BACKGROUND OF THE INVENTION 
The invention relates to clear gel cosmetic sticks which include a 
solubilized antiperspirant salt. 
Gel antiperspirant sticks typically include a liquid vehicle, an 
antiperspirant salt, a gelling agent, and one or more emollients. 
Dibenzylidene alditols like dibenzylidene sorbitol (DBS), also known as 
dibenzylidene monosorbitol acetal (DBMSA), are one type of gelling agent 
that has been used in such sticks. Dibenzylidene alditols may degrade 
during manufacture and subsequent storage of the gel stick, in part 
because of the presence of the acidic antiperspirant salt in the stick. 

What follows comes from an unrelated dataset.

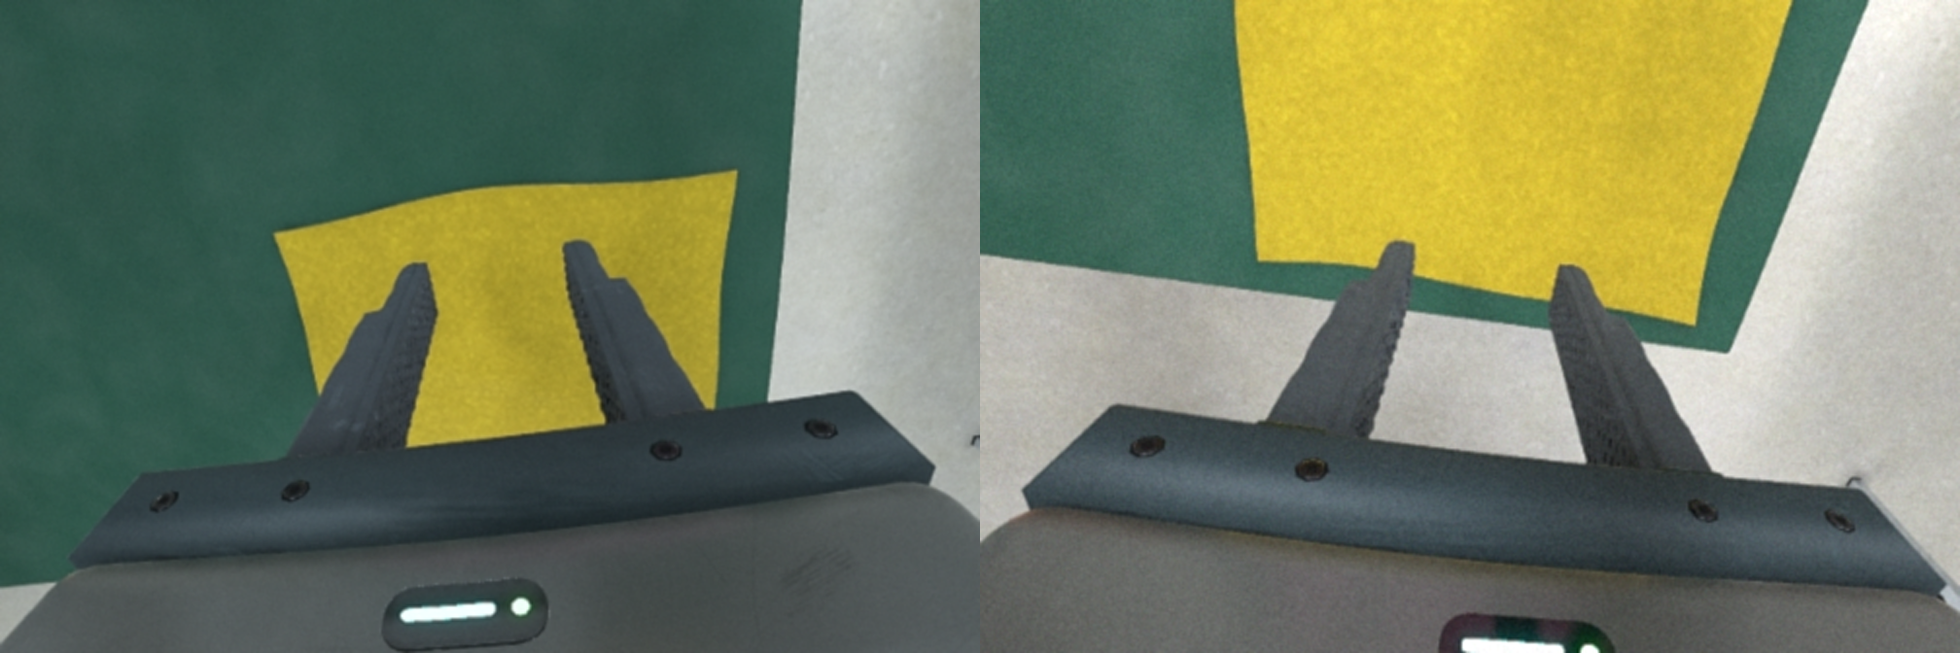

One product of the degradation, benzaldehyde, can provide an undesirable 
odor. 
Various stabilizing agents have been incorporated into gel antiperspirant 
sticks containing dibenzylidene alditols in an effort to minimize 
dibenzylidene alditol degradation. Examples include sodium hydroxide, 
potassium hydroxide, sodium carbonate, zinc acetate, zinc oxide, zinc 
carbonate, potassium carbonate, diethanolamine, triethanolamine, disodium 
succinate, sodium benzoate, sodium octanoate, hexamethylenetetramine, 
urea, 2-amino-2-methyl-1-propanol, magnesium sulfate, calcium hydroxide, 
and N-(2-hydroxyethyl) acetamide. These and other stabilizing agents, 
although apparently effective to some degree in stabilizing the 
dibenzylidene alditol, may have other problems associated with them. 

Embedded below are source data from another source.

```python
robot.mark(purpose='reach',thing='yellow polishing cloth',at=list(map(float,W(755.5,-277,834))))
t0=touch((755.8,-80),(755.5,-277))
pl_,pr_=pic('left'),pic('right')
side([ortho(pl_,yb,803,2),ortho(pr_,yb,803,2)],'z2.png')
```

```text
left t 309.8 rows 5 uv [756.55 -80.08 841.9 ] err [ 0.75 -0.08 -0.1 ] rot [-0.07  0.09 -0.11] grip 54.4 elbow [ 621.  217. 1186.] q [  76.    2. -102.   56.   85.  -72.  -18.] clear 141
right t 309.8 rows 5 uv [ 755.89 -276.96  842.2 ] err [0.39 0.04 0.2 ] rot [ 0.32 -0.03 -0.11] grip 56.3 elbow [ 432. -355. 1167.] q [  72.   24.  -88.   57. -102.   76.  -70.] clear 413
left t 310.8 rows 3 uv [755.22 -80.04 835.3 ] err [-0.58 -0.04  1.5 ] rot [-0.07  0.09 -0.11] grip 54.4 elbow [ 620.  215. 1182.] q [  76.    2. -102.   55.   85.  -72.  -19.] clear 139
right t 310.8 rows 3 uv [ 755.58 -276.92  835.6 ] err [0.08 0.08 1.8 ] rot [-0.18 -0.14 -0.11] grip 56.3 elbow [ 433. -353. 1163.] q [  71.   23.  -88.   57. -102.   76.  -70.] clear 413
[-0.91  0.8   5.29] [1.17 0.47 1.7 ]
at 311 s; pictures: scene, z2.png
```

Sodium hydroxide and potassium hydroxide, for example, may provide a 
composition with an undesirable odor. 
Clear gel antiperspirant or deodorant sticks are more desirable than opaque 
sticks for cosmetic reasons. 
SUMMARY OF THE INVENTION 
The invention features a clear gel cosmetic stick that includes a liquid 
vehicle, a dibenzylidene alditol gelling agent, an antiperspirant salt, 
and a chelating agent. The cosmetic stick comprises in percent by weight 
about 40% to about 95% of the liquid vehicle, from about 0.1% to about 5% 
of the dibenzylidene alditol, from about 0.5% to about 25% of the 
antiperspirant salt, and from about 0.05% to about 3% of the chelating 
agent. The cosmetic stick is preferably substantially free of alkaline 
gelling agent stabilizers such as NaOH and KOH.

DETAILED DESCRIPTION OF THE INVENTION 
A "clear" gel stick, as used herein, is a stick that is visually clear so 
that, like glass, it allows ready viewing of objects behind it. Preferred 
clear gel sticks have a turbidity measurement, expressed in Nephelometric 
Turbidity Units (NTU) of less than 150 NTU, more preferably less than 100 
NTU, and most preferably less than 50 NTU, when measured with a Hellige 
#965 Direct-Reading Turbidimeter. Preferably the gel sticks are 
sufficiently clear to enable an observer to read without difficulty 
lettering of size 0.1 to 0.6 (more preferably greater than 0.4) on a 
visual acuity chart as given in the "Documenta Geigy Scientific Tables", 
published by Ciba-Geigy Ltd of Basle, Switzerland (1971 ed.). 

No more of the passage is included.